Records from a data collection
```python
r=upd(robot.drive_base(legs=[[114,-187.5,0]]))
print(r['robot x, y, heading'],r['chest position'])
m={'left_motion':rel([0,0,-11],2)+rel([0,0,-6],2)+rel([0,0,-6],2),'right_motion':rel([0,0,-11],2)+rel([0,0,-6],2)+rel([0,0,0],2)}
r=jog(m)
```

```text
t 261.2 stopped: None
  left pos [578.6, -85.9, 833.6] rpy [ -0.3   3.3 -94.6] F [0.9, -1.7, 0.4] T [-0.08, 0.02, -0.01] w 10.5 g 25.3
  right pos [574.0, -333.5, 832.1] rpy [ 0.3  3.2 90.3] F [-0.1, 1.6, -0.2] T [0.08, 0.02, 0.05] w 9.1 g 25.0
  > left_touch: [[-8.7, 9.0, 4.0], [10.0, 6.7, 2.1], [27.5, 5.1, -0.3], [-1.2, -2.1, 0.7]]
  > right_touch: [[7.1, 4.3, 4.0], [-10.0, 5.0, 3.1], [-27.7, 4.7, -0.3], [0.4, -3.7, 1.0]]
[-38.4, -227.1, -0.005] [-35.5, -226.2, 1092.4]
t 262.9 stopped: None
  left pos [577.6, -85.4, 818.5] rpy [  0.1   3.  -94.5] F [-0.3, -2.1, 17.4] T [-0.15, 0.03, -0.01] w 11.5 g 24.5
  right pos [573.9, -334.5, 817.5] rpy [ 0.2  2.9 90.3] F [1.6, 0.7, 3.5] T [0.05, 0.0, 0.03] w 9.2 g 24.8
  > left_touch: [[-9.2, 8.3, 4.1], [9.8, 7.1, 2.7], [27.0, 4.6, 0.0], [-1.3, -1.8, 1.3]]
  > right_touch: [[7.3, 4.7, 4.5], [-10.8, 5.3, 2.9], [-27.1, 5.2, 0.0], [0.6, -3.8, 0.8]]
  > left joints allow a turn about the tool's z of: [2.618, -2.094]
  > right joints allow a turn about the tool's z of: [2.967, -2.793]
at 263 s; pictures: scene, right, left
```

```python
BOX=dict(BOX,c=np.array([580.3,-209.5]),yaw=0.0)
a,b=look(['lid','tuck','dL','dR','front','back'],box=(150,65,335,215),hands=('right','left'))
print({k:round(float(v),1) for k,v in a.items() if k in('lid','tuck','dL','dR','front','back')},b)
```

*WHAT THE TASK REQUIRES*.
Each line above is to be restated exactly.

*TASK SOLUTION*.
```python
r=upd(robot.drive_base(legs=[[114,-187.5,0]]))
print(r['robot x, y, heading'],r['chest position'])
m={'left_motion':rel([0,0,-11],2)+rel([0,0,-6],2)+rel([0,0,-6],2),'right_motion':rel([0,0,-11],2)+rel([0,0,-6],2)+rel([0,0,0],2)}
r=jog(m)
```

```text
t 261.2 stopped: None
  left pos [578.6, -85.9, 833.6] rpy [ -0.3   3.3 -94.6] F [0.9, -1.7, 0.4] T [-0.08, 0.02, -0.01] w 10.5 g 25.3
  right pos [574.0, -333.5, 832.1] rpy [ 0.3  3.2 90.3] F [-0.1, 1.6, -0.2] T [0.08, 0.02, 0.05] w 9.1 g 25.0
  > left_touch: [[-8.7, 9.0, 4.0], [10.0, 6.7, 2.1], [27.5, 5.1, -0.3], [-1.2, -2.1, 0.7]]
  > right_touch: [[7.1, 4.3, 4.0], [-10.0, 5.0, 3.1], [-27.7, 4.7, -0.3], [0.4, -3.7, 1.0]]
[-38.4, -227.1, -0.005] [-35.5, -226.2, 1092.4]
t 262.9 stopped: None
  left pos [577.6, -85.4, 818.5] rpy [  0.1   3.  -94.5] F [-0.3, -2.1, 17.4] T [-0.15, 0.03, -0.01] w 11.5 g 24.5
  right pos [573.9, -334.5, 817.5] rpy [ 0.2  2.9 90.3] F [1.6, 0.7, 3.5] T [0.05, 0.0, 0.03] w 9.2 g 24.8
  > left_touch: [[-9.2, 8.3, 4.1], [9.8, 7.1, 2.7], [27.0, 4.6, 0.0], [-1.3, -1.8, 1.3]]
  > right_touch: [[7.3, 4.7, 4.5], [-10.8, 5.3, 2.9], [-27.1, 5.2, 0.0], [0.6, -3.8, 0.8]]
  > left joints allow a turn about the tool's z of: [2.618, -2.094]
  > right joints allow a turn about the tool's z of: [2.967, -2.793]
at 263 s; pictures: scene, right, left
```

```python
BOX=dict(BOX,c=np.array([580.3,-209.5]),yaw=0.0)
a,b=look(['lid','tuck','dL','dR','front','back'],box=(150,65,335,215),hands=('right','left'))
print({k:round(float(v),1) for k,v in a.items() if k in('lid','tuck','dL','dR','front','back')},b)
```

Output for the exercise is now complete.